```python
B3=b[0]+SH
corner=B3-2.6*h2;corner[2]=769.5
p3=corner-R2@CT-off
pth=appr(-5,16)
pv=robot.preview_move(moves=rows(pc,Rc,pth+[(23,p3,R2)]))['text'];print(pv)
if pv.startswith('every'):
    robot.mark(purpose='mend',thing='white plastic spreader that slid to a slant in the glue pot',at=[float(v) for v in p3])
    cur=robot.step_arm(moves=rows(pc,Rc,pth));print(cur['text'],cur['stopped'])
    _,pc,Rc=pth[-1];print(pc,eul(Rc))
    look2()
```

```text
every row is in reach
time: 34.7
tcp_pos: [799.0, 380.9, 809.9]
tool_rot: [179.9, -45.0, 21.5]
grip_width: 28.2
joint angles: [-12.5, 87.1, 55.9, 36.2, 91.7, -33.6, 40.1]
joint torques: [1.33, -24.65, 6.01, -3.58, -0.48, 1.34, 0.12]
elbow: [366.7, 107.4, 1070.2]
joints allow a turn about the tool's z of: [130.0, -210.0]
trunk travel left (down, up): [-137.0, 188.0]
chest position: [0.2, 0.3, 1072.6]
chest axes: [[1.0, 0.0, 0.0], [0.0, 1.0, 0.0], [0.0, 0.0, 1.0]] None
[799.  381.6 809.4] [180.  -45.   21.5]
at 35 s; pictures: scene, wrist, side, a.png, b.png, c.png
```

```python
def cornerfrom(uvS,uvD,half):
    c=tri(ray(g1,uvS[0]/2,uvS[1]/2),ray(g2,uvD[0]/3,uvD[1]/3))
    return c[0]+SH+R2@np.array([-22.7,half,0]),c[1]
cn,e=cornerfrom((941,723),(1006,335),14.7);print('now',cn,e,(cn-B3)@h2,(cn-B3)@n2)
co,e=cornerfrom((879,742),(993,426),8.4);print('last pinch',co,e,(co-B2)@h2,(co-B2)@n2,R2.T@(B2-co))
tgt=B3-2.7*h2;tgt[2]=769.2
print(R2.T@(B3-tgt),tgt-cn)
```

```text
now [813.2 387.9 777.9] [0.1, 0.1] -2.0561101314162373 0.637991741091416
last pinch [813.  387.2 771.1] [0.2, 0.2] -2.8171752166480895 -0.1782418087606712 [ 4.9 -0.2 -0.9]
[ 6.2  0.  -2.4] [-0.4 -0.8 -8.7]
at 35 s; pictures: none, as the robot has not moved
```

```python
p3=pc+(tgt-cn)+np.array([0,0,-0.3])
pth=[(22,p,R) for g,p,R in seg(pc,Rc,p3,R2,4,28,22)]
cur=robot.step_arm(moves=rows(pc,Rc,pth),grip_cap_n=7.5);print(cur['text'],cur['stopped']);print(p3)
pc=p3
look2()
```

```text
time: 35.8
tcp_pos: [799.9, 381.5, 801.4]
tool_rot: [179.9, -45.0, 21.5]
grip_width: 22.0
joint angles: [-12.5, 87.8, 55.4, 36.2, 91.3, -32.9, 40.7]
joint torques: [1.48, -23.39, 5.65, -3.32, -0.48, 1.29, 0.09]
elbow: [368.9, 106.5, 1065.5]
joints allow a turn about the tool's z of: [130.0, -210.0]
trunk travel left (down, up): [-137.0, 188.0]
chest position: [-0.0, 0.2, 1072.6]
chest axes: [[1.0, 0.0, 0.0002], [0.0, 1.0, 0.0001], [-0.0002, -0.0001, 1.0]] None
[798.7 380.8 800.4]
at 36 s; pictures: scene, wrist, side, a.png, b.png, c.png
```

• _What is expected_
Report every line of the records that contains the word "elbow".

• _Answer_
elbow: [366.7, 107.4, 1070.2]
elbow: [368.9, 106.5, 1065.5]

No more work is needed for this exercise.